While trying to tackle these questions, ethnographers, interested in the materiality of objects defined as “art,” have extensively analyzed their trajectories, moving from the peripheries of the art world(s) toward its center(s) while producing all-encompassing systems of categorization of symbolically and aesthetically meaningful objects. At the same time, criticism of the universal validity of the category of art has been decentered by the ascendance of the global art market and the proliferation of its centers in post-colonial contexts, attracting artists and curators, including those of indigenous origin—adhering to its values. On the global art scene, the categorical boundaries between art, artifact, and commodity have been essentially dissolved, pushing anthropologists and artists to explore each other. These collaborative methodological discussions encompass the limits of multimodal and collaborative ethnographies, as well as curatorial experiments engaging anthropologists, artists, and curators in transversal conversations, moving beyond purely textual representations of anthropological debates.
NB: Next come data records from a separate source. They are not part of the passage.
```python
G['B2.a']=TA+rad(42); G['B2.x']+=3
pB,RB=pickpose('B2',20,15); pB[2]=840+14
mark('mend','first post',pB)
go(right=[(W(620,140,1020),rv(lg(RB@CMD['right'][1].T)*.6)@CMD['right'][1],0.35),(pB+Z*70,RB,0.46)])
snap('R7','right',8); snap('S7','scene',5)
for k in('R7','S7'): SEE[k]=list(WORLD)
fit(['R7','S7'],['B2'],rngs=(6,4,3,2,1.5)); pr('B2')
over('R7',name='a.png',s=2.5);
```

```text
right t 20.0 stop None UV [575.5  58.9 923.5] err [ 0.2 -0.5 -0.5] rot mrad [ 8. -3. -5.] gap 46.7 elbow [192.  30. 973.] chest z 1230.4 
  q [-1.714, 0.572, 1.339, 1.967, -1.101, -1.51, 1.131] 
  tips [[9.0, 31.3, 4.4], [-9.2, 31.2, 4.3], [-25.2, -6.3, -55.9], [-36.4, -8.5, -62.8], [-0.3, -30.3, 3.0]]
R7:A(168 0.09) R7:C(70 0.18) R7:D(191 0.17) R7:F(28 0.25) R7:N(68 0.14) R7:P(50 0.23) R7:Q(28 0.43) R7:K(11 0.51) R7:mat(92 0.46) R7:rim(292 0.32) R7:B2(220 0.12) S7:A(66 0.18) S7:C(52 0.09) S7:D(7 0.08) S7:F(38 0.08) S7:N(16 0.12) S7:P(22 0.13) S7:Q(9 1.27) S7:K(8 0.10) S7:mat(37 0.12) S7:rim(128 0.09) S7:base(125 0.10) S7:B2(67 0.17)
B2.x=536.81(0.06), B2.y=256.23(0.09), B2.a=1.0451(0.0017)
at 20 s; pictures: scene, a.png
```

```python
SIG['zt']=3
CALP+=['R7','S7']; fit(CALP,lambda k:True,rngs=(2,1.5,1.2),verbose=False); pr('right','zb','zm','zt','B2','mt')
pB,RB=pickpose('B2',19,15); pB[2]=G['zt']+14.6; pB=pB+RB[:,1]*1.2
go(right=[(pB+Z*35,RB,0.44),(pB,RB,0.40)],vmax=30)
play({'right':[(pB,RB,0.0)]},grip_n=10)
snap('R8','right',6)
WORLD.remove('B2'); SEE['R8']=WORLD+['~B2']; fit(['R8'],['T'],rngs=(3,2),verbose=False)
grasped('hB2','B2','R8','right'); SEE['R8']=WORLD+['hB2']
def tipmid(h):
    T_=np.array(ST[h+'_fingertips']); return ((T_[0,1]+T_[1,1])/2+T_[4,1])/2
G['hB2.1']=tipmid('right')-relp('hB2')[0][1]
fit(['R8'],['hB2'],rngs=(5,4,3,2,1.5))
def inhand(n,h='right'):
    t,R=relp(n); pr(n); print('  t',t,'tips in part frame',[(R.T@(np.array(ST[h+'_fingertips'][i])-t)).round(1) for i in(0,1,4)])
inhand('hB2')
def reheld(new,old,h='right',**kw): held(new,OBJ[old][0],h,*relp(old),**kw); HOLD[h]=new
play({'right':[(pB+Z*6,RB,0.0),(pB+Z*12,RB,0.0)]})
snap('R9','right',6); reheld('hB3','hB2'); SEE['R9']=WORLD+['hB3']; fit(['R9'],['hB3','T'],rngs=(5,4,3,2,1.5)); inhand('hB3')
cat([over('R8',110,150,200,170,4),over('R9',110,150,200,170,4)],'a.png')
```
In contrast to these dilemmas that may at times appear scholastic, the early 21st century offers a potential renewal to the field through the intersection of art and political anthropology. This approach explores artistic and performative occurrences beyond the institutionally defined confines of galleries, museums, and art markets. Consideration of the contemporary phenomenon of global political iconoclasm supports this perspective, observable across diverse regions, including the United States, Western Europe, and postcolonial and postsocialist societies. Although this movement did not originate from officially designated art spaces, it revolved around works of art, such as statues, monuments, murals, and museum collections, involving artists and other actors. Here, art serves as a universally perceptible form of political expression, a tool for social mobilization, a witness to political violence, and a device in memory-making and decolonization. Despite its profound impact, there remains a lack of sufficient ethnographic tools to recognize, describe, and theorize the agency of artistic and performative practices occurring within the global political scene, not just within the realm of art.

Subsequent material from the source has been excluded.